The type of property[1] is certainly known internally. It is just a matter of making it available to technology implementators. Most likely it would be addition of Class<?> type(); method into PropertyBinding[2] class. [1] http://bits.netbeans.org/html+java/1.0/net/java/html/json/Property.html [2] http://bits.netbeans.org/html+java/1.0/org/netbeans/html/json/spi/PropertyBinding.html
Created attachment 150739 [details] PropertyBinding.type() Reporter, please confirm this change satisfies your needs.
The review period is over, so I plan to integrate as soon as reporter confirms the change satisfies his needs.
It seems that property types are not enough :(. Because of limited number of (hardcoded) usable types.
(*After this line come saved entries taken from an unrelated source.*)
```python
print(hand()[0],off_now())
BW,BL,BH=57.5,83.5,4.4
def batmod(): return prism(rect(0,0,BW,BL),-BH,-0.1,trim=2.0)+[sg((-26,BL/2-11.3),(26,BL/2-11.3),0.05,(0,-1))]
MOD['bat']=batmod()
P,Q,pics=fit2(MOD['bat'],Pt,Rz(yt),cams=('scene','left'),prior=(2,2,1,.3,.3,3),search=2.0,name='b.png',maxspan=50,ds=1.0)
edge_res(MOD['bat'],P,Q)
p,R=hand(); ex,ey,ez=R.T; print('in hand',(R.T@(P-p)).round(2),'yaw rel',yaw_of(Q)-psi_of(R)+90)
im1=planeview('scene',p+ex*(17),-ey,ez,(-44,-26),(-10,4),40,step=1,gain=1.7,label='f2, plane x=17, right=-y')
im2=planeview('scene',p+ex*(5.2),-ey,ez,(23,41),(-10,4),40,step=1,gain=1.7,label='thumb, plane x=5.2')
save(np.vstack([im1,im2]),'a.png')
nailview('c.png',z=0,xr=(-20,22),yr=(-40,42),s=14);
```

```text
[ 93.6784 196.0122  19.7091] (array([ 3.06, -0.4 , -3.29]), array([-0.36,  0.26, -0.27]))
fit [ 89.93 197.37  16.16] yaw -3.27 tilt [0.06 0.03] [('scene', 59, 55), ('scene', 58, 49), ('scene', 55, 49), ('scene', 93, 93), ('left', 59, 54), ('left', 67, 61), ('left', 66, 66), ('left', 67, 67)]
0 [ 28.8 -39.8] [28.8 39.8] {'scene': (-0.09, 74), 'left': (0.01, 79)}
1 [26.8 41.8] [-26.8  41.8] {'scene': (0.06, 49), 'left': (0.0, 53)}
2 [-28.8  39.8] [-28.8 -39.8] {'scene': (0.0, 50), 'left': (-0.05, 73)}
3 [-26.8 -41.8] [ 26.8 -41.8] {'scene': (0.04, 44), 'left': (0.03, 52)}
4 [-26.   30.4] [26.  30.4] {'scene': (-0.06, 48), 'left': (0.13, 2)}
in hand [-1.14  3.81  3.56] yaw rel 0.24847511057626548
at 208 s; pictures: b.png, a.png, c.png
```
My intention was to add validated types. Maybe some kind of optional attributes propagated to wrapModel could solve this problem.
OK. Let's step back. What kind of validators do you have in mind? I can imagine one working on int.class and requesting a range rather than all 32-bit values. Can you share other examples?
We support following basic attributes: - Size - Precision - Required - MinValue - MaxValue - Enum - NullIfEmpty - AutoTrim - ReadOnly - DisplayName - DefaultValue - PrivateField But this attributes could be extended. Also if you use different type of property it can validate if string is e-mail, url, phone number, ... My original intention was to create some classes which will represent our property types and if user use this classes our wrapModel will know how to map them to JavaScript model. Also there can be possibility to inherit from this basic classes and set some attributes. The wrapModel then could realize that class type is derived from class that he knows how to map to JavaScript and in this case he could create instance of this class and read values of its attributes. Example: Some basic class (defined in controls4j): public final class ngFieldDef_String extends ngFieldDef { ... } User-defined class: public final class ngFieldDef_StringMax10 extends ngFieldDef_String { public ngFieldDef_StringMax10() { Size=10; } } Use: @Model(className = "AppModel", properties = { /* Application's ViewModel properties */ @Property(name = "FirstName", type = ngFieldDef_String.class), @Property(name = "Message", type = ngFieldDef_StringMax10.class), }) static class AppModelImpl { ...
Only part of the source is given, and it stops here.